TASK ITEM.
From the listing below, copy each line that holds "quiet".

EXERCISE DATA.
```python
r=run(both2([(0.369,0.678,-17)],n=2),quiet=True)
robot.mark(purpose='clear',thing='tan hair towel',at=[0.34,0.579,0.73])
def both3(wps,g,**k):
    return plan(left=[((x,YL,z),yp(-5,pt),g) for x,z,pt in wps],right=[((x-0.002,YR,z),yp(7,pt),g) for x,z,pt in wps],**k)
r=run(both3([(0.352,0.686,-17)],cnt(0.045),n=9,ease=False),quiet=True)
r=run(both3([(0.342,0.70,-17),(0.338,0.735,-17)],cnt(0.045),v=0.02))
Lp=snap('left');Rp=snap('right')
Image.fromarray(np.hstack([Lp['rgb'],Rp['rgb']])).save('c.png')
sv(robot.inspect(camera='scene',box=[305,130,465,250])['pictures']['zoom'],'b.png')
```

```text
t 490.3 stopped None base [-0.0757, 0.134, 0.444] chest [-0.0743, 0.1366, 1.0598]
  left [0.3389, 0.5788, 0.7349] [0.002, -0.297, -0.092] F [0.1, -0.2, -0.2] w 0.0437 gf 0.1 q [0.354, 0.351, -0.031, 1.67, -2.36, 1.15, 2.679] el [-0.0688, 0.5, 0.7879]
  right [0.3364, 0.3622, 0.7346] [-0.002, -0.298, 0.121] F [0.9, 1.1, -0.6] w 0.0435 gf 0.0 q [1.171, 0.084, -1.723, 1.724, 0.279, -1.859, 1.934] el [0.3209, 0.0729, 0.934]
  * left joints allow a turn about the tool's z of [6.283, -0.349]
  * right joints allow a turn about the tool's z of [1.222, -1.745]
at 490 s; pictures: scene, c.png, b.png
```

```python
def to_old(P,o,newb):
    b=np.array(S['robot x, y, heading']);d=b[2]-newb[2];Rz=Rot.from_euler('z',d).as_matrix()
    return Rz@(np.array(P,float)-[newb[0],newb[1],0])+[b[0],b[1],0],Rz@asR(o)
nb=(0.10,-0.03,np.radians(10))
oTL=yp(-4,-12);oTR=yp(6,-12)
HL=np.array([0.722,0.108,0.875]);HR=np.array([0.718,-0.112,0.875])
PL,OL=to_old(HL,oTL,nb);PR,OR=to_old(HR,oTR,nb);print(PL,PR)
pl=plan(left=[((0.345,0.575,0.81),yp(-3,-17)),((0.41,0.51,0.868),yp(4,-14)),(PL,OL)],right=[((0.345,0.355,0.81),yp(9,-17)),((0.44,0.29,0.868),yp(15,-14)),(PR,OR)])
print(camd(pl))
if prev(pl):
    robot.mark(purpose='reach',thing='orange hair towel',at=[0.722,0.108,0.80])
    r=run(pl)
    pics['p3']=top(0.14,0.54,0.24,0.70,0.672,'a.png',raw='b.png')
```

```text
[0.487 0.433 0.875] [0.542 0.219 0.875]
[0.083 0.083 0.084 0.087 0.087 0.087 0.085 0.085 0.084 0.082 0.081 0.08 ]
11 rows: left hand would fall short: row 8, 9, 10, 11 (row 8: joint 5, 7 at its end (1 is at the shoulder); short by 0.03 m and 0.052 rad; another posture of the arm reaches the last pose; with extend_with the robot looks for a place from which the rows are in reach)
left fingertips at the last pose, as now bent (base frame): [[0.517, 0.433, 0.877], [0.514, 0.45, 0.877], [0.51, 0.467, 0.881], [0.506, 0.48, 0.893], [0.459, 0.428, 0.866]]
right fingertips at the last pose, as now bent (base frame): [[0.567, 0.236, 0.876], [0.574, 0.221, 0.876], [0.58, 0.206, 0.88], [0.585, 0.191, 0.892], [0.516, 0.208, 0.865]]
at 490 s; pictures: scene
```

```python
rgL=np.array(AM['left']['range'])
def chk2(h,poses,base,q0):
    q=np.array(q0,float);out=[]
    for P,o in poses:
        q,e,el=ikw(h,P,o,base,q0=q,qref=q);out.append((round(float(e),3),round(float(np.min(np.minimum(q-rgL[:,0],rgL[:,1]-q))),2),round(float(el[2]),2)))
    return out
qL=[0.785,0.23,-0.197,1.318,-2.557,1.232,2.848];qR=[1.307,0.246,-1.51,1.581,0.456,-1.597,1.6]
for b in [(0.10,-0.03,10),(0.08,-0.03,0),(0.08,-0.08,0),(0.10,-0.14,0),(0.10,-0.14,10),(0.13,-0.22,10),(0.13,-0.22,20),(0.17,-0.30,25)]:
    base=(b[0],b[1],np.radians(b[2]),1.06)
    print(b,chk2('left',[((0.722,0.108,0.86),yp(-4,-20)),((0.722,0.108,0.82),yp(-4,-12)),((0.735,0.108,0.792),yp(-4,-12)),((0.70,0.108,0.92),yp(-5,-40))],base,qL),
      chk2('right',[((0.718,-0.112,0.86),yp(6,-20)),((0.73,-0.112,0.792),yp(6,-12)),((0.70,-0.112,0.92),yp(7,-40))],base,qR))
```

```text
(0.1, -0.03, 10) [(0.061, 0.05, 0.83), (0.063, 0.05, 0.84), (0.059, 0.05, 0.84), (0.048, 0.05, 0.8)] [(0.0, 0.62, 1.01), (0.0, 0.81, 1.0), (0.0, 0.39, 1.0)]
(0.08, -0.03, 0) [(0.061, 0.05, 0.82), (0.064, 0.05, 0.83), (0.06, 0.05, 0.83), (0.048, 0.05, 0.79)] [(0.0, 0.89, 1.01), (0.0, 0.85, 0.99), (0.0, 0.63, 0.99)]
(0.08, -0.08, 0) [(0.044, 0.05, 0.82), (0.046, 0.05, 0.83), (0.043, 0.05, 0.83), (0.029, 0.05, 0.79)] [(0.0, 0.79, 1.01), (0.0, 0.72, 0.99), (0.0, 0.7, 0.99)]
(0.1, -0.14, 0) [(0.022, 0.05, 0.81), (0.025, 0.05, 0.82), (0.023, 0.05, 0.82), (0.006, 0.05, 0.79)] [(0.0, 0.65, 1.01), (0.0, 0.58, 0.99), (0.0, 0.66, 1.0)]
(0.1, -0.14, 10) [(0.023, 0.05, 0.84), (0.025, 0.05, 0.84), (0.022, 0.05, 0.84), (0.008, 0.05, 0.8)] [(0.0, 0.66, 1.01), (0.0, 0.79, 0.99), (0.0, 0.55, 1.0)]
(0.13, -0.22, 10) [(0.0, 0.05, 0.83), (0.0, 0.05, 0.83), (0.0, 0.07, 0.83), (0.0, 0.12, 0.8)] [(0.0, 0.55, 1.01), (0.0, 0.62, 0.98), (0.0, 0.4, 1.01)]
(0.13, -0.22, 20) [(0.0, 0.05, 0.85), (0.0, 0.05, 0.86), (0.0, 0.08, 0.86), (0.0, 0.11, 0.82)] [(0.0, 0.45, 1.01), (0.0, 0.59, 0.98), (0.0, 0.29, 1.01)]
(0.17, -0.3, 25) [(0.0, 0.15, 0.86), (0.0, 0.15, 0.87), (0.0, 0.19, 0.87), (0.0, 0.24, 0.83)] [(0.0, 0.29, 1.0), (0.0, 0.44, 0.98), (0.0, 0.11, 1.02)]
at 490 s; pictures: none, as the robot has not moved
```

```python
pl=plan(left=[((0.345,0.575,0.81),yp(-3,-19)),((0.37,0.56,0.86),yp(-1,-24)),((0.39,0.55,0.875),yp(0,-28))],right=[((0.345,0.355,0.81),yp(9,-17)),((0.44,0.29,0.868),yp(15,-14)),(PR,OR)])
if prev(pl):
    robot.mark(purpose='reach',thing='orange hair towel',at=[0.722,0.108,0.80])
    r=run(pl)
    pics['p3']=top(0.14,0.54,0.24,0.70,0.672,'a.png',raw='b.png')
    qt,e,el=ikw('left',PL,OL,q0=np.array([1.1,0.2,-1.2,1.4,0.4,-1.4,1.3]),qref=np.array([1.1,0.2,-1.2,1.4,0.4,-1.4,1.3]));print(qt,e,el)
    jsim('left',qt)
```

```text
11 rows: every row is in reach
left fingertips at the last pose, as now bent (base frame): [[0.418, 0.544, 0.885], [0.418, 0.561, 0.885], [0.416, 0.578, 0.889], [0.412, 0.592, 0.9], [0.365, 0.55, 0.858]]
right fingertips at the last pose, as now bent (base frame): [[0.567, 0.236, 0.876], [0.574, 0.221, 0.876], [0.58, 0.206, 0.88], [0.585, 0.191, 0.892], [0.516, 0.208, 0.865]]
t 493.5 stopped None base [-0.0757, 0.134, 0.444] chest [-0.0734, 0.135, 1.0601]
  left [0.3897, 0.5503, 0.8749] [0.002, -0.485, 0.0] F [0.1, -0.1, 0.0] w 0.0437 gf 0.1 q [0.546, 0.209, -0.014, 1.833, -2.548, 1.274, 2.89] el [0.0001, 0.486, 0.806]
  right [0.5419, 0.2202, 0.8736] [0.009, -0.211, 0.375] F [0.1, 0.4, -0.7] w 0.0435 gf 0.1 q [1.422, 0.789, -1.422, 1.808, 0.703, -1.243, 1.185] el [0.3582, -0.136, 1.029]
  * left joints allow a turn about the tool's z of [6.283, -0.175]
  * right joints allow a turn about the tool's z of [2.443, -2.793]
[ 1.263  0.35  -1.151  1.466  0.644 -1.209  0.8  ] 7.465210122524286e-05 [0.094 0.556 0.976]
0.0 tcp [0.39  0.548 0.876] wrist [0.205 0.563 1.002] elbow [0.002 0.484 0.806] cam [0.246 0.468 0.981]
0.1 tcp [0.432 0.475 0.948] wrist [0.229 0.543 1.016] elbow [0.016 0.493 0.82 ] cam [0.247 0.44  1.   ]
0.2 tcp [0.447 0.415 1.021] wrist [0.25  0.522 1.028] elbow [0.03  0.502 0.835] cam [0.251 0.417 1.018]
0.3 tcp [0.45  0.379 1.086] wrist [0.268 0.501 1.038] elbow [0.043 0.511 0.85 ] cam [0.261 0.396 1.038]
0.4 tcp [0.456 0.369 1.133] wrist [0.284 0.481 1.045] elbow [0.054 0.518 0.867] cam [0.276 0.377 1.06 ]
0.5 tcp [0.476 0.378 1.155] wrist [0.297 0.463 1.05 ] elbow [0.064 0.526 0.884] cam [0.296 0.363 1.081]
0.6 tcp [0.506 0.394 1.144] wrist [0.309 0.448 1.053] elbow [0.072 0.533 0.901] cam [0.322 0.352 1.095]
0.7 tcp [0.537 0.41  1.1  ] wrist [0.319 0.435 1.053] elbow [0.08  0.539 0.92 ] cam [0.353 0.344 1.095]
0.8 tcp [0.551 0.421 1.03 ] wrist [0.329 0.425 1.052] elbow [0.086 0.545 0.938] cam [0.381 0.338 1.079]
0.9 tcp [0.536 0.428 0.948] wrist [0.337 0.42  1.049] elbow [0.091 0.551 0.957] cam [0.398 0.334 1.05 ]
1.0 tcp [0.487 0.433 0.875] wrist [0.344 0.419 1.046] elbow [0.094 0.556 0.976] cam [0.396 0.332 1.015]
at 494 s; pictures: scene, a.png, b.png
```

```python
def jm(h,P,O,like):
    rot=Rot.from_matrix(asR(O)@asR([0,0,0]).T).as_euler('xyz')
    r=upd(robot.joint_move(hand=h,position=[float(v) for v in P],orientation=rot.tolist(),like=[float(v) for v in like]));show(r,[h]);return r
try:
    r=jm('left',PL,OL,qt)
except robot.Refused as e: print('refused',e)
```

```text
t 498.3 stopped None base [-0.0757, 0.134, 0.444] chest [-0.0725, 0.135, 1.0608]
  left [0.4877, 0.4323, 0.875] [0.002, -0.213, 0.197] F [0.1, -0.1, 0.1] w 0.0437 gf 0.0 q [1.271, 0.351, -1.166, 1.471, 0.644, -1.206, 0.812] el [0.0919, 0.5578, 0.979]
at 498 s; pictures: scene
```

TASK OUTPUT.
r=run(both2([(0.369,0.678,-17)],n=2),quiet=True)
r=run(both3([(0.352,0.686,-17)],cnt(0.045),n=9,ease=False),quiet=True)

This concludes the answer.